L’intégration est indispensable
Cela fera bientôt dix ans que de nombreuses personnes ont fui in extremis vers l'Europe et notamment la Suisse. Après une longue période marquée par un faible nombre de demandes d'asile, notre pays a subitement été mis à l’épreuve. Cette situation a déclenché à la fois un grand élan de solidarité et une attitude défensive à l'égard de ces réfugiés, issus pour la plupart de pays non européens. En juin 2016, deux tiers des électeurs suisses ont voté en faveur d’une restructuration du domaine de l'asile, qui redéfinissait la répartition des tâches entre la Confédération et les cantons. Cette réorganisation a permis d’introduire des procédures accélérées, offrant aux demandeurs d'asile le droit à un conseil et à une représentation juridiques gratuits.
Il est rapidement apparu qu'en plus d'accélérer les procédures, il était nécessaire de proposer davantage de mesures d'intégration aux réfugiés et personnes admises à titre provisoire. Début 2017, la CSIAS a lancé dans son document de position « Un emploi au lieu de l'aide sociale » une offensive d'intégration pour l’ensemble de la société, combinée à une augmentation rapide du forfait d'intégration de la Confédération, au développement d’offres de promotion linguistique et d'insertion professionnelle, ainsi qu'à une participation active des milieux économiques.
En 2019, la Confédération et les cantons ont convenu d’un agenda d'intégration commun, définissant des objectifs d'efficacité et des processus contraignants. Parmi les piliers essentiels de cet agenda figurent l'acquisition rapide de la langue, l’évaluation et l’exploitation des potentiels, un accompagnement et un soutien ciblés dans le cadre d'une gestion continue des dossiers, la préparation des jeunes à suivre une formation postobligatoire, l'encouragement et des exigences cohérentes pour accéder à la vie active, ainsi que la familiarisation avec le mode de vie en Suisse.
Depuis cinq ans, les professionnels et autorités des domaines de l'intégration, de l'aide sociale, du marché du travail et de la formation issus de la Confédération, des cantons et des communes collaborent dans le cadre de cet agenda. Les résultats sont tangibles : le taux d'emploi augmente, un plus grand nombre de jeunes suivent une formation et les compétences linguistiques s'améliorent. Cependant, il est évident que l'intégration prend du temps et l’accès au premier marché du travail est semé d'embûches. « L'herbe ne pousse pas plus vite si je tire dessus », rappelait un collègue des services sociaux du canton de Glaris en début d'année dans un article de la ZESO, en se référant à un proverbe africain.

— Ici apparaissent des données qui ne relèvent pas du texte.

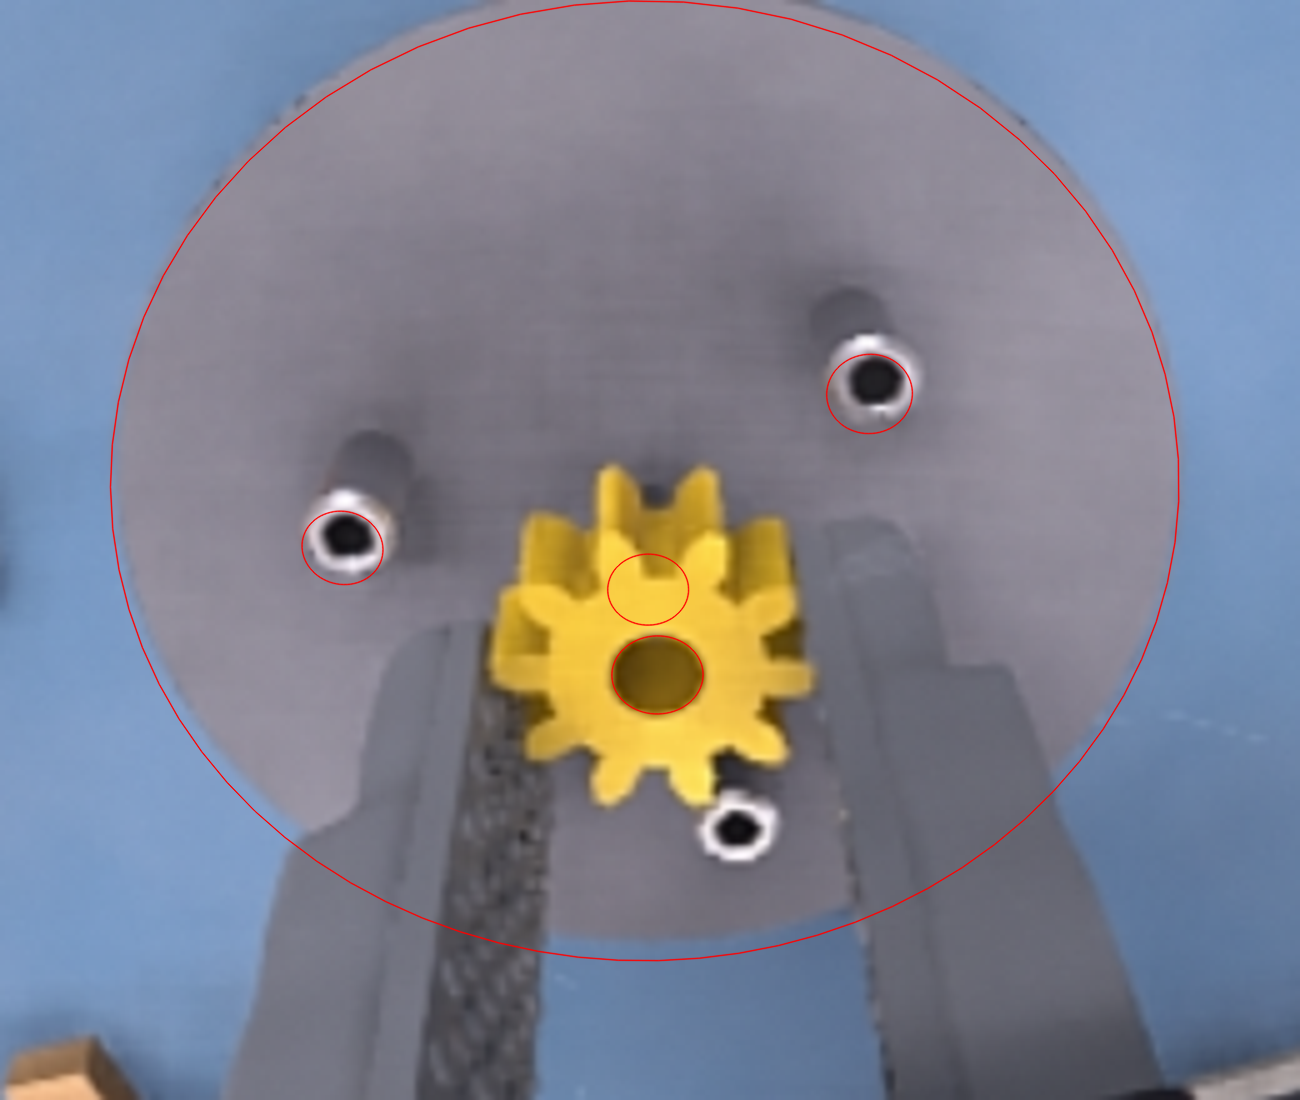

Actuellement, nous observons un important durcissement de la politique migratoire en Europe. L’objectif est de dissuader les personnes en fuite de venir sur notre continent et, si elles passent néanmoins les frontières, de leur faire vivre des conditions de vie aussi restrictives que possible afin de les inciter à repartir. L'intégration ne doit plus passer par l'encouragement, l'accompagnement et le soutien, mais être assortie de sanctions. La réduction drastique des fonds fédéraux alloués aux cantons vise désormais à accélérer l’insertion professionnelle, comme le relève le rapport du groupe d'experts dirigé par Serge Gaillard.
La CSIAS est très préoccupée par l’idée que la voie empruntée par la Confédération et les cantons avec l’Agenda Intégration ne passe à la trappe. Grâce à leur engagement remarquable, les travailleurs sociaux et les spécialistes de l’intégration ont permis à la Suisse de relever ces défis avec succès par rapport à d'autres pays. Aujourd’hui, les investissements dans l'intégration portent déjà leurs fruits et seront encore plus rentables à l'avenir. Il est essentiel de persévérer dans cette voie, car l'intégration est indispensable.